Another weapon disarming option in addition to striking is to control the weapon hand. One of my FMA instructors, Punonguro Edgar Sulite, who is now deceased, was the founder of the Lameco System of Eskrima, one of the arts that has a very high level of proficiency at weapon disarming. A combative concept he shared with me was the “father of the four fingers.” What this means is to consider the thumb, our opposing digit, to be the father of the four fingers.

He used to say to me, “If you can control the father of the four fingers, you can control the entire family [hand].” Disarming by controlling the weapon hand is to control the thumb. The technique is to take the strongest part of your hand, which is your four fingers opposing your thumb, and place those four fingers of yours on the base of your opponent’s thumb. Not on the thumbnail, not on the wrist, but on the base of their thumb. If you can control that one muscle at the base of their thumb, which activates the opposing digit, you can control the weapon.

You have three viable response options in weapons disarming.

  1. Use your personal weapons (body) to strike—fist, elbow, foot, etc., to make impact.
  2. Use something in your hand like a baseball bat, frying pan, rolling pin, or umbrella to smack the weapon hand.
  3. Control the father of the four fingers, all the while avoiding the business ends of a ballistic or contact weapon.

The very same three options apply to disarming a pistol in wresting it from either a one or two-hand grip. You can go online and look up the hundreds of martial arts and defensive tactics handgun/pistol disarms out there for your review.
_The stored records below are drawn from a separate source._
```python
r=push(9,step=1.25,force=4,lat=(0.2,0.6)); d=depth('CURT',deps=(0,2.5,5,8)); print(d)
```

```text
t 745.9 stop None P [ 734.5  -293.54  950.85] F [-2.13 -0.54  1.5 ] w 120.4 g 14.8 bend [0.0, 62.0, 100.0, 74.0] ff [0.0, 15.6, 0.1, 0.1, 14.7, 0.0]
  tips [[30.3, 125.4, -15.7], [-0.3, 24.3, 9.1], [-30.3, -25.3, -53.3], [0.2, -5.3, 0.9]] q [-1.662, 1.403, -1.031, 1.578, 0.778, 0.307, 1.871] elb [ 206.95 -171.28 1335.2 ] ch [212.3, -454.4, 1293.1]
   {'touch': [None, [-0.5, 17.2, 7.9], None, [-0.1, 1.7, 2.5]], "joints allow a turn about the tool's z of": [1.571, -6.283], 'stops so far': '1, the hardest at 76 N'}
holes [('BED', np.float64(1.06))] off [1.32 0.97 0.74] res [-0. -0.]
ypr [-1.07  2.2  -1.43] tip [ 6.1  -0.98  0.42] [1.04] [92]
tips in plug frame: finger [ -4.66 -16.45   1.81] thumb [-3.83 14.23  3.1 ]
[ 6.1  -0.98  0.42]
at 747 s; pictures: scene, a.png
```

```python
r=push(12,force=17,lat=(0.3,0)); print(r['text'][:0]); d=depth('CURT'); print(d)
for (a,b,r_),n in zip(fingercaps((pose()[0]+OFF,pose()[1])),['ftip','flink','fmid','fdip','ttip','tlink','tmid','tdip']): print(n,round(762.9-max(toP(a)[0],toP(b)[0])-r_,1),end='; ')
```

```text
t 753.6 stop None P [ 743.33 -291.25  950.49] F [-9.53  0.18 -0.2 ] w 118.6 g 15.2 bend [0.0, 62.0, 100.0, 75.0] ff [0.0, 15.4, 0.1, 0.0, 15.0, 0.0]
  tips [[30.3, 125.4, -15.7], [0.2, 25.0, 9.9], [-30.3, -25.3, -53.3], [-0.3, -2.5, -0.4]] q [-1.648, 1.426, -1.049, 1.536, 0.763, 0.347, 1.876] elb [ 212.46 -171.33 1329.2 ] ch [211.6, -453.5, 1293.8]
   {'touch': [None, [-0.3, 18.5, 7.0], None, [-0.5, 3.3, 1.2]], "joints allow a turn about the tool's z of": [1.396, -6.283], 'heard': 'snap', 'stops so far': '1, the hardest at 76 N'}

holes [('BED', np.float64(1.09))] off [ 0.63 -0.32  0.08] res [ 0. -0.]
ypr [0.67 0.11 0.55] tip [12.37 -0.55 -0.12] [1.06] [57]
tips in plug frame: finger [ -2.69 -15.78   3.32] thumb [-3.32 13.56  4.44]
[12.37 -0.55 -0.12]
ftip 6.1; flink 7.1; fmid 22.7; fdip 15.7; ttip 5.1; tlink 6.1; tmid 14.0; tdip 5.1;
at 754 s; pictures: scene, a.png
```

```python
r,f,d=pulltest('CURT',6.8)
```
You will notice that the very first step for the defender of any technique is to move to contact range. It’s impossible to either strike or control the weapon arm if you are not positioned at contact range.

People trying to shoot you in the face with a gun, cut your throat with a knife or cave your head in with an impact weapon are not about to let you disarm that weapon out of their hand. Remember, weapon disarming is either accidental or incidental. It’s imperative to stay mobile, control your distance in the fight, and either strike or control the weapon hand at contact range.

Steve Tarani is a former fulltime CIA protective programs employee, small arms and defensive tactics subject matter expert who served on POTUS 45 pre-election executive protection detail. He is the lead instructor for NRA’s non-ballistic weapons training program offered nationally. Tarani is also a DoD and FLETC-certified federal firearms instructor who has been on staff at Gunsite Academy (AZ) as a Rangemaster for over twenty years. Formerly sworn, he is also a former federal contractor and service provider for the US Defense Intelligence Community, US Naval Special Operations Command and other government agencies. Tarani additionally serves on the National Sheriffs’ Association Committee for School Safety and Security.